Август опять поднялся с кресла, наполнил бокалы, взял свой.
– Ну, Борис, за женщин.
Осушив бокал, опустился опять в кресло, проговорил с нескрываемым удовлетворением:
– Ваш царь первым поздравил меня с избранием и выразил надежду на союз с Польшей. Я через Никитина велел передать царю мое честное слово, что буду всегда заодно с ним против врагов Креста Святого, и мой низкий поклон за изъявленный Петром аффект в мою пользу. Я тщу себя надеждой лично повидаться с ним.
– Я полагаю, ваше величество, он, возвращаясь из Голландии, обязательно заедет к вам.
– Зачем он поехал туда? Если, конечно, не секрет.
– Ну, официально это Великое посольство поехало приискивать союзников на борьбу с Турцией.
– Ну, Голландию – эту купчиху – вряд ли удастся соблазнить на драку с султаном.
– У государя и другая цель: выучиться там правильному судостроению и вождению кораблей. Нанять побольше профессиональных моряков, военных, закупить оружия. Кстати, сам он едет туда инкогнито.

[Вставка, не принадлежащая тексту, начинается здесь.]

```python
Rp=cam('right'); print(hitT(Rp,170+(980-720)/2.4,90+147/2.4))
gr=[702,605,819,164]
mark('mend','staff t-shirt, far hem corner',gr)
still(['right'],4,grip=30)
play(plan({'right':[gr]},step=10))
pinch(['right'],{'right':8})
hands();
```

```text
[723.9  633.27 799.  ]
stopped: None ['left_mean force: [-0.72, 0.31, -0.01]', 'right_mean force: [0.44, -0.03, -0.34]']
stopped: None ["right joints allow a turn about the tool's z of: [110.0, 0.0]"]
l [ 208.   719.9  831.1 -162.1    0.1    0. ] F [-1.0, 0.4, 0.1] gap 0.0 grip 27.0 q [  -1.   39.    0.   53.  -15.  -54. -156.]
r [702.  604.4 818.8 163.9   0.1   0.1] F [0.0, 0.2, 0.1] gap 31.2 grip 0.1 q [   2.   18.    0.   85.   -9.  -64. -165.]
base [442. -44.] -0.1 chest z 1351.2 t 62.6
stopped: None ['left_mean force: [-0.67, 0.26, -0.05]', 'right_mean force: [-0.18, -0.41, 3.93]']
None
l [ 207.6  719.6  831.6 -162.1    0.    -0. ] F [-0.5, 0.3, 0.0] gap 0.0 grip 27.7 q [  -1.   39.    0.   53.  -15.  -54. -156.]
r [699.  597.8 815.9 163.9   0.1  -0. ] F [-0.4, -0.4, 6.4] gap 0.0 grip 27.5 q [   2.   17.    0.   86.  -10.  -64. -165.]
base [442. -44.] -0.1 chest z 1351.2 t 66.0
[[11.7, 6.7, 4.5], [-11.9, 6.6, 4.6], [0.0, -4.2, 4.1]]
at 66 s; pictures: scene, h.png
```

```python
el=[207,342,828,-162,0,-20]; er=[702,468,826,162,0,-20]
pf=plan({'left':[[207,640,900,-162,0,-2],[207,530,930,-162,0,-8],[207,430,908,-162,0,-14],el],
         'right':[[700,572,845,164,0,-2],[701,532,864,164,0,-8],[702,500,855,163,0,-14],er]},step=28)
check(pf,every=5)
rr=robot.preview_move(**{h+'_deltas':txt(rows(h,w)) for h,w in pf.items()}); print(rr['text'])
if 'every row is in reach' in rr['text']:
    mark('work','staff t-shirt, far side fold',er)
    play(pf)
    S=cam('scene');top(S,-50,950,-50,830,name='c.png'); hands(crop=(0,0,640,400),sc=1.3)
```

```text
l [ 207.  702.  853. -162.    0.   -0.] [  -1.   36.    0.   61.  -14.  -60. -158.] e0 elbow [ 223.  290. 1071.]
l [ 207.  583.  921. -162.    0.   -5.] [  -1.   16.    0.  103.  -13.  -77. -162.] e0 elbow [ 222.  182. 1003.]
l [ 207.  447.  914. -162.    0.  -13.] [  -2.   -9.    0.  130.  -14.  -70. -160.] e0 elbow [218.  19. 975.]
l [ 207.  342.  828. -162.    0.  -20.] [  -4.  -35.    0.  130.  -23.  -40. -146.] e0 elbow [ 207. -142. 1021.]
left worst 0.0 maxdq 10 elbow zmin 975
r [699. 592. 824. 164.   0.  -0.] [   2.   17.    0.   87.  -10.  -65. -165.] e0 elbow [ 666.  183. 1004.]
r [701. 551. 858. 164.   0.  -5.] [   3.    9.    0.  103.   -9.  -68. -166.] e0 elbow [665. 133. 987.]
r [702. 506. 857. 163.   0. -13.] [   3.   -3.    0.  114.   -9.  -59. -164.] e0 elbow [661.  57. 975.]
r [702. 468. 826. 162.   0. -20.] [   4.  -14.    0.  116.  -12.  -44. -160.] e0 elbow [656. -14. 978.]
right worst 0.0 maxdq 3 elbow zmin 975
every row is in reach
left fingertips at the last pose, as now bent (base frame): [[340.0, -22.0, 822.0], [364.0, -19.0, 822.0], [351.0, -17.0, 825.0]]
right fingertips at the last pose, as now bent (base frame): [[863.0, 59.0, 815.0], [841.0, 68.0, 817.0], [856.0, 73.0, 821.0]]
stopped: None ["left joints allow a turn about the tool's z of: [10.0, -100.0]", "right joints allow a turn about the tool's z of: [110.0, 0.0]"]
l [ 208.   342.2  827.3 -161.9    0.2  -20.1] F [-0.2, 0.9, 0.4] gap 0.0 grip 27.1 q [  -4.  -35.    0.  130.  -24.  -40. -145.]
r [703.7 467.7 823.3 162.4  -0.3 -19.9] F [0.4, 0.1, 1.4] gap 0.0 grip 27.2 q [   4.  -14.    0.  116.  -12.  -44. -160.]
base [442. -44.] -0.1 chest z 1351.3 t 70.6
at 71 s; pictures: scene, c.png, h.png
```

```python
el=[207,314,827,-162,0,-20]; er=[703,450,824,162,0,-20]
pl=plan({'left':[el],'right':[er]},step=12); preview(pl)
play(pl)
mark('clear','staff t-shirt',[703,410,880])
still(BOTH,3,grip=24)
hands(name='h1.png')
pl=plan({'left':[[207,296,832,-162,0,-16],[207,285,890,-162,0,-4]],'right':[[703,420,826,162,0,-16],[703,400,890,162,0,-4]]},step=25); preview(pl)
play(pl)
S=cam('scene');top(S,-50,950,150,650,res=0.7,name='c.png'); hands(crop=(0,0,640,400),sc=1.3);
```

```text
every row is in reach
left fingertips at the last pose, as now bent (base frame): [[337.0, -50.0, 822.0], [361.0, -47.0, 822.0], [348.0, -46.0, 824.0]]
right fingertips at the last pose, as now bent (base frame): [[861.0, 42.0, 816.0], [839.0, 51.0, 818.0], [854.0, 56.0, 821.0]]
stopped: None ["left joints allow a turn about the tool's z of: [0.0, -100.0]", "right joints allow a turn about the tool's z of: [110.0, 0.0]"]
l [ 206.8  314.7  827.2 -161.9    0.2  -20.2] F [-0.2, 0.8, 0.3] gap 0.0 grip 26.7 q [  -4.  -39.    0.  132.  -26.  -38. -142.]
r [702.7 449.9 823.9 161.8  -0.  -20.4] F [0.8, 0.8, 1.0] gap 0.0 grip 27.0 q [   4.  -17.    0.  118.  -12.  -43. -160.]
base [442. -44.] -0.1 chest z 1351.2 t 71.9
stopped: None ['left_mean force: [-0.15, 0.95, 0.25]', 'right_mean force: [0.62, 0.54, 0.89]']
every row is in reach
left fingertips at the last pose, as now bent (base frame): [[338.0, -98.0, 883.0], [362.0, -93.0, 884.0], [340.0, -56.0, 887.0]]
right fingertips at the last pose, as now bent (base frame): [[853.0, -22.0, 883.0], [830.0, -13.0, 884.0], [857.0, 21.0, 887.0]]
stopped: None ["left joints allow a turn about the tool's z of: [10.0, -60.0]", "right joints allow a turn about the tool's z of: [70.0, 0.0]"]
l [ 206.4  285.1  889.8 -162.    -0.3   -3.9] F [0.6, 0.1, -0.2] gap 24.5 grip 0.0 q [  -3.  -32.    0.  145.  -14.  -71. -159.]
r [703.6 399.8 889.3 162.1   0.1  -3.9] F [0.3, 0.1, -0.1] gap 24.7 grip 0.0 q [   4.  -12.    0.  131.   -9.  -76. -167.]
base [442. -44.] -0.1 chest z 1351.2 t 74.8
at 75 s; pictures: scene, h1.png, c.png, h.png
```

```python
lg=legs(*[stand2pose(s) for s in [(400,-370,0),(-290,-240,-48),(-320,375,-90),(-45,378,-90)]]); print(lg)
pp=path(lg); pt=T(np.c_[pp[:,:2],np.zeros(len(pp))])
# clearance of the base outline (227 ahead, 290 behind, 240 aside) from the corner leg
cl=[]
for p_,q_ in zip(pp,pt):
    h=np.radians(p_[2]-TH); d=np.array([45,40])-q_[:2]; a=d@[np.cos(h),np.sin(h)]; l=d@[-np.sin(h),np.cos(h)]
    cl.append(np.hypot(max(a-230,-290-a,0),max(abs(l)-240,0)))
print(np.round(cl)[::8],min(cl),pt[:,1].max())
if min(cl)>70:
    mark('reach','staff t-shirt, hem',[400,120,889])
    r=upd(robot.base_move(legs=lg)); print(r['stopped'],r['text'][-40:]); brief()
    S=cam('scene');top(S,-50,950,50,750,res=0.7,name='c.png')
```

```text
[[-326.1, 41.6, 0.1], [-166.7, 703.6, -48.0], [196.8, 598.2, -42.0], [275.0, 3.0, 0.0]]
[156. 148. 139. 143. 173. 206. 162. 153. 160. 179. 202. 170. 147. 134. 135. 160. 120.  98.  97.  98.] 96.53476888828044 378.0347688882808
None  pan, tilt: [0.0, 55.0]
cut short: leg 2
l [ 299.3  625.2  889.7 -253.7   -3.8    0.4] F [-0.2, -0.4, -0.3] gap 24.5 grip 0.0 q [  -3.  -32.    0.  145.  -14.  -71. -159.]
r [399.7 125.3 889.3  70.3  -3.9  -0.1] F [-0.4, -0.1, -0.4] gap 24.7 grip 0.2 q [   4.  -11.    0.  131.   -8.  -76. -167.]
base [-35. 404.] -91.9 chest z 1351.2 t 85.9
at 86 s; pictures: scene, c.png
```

– Даже так? – удивился король.
– Да. Он всем спутникам запретил величать себя за границей государем под страхом наказания.
– А как же?
– А просто – Петр Михайлов. Десятник.
– Видно, ваш царь оригинал, Борис… э-э…
– Петрович, – подсказал Шереметев.
– Да, да, я так и хотел сказать, Борис Петрович. Сдается мне, мы подружимся с ним по-настоящему. Говорят, он с меня ростом?
– Да, ваше величество, пожалуй, вы одного роста, – согласился Шереметев. – Может, и силой равны.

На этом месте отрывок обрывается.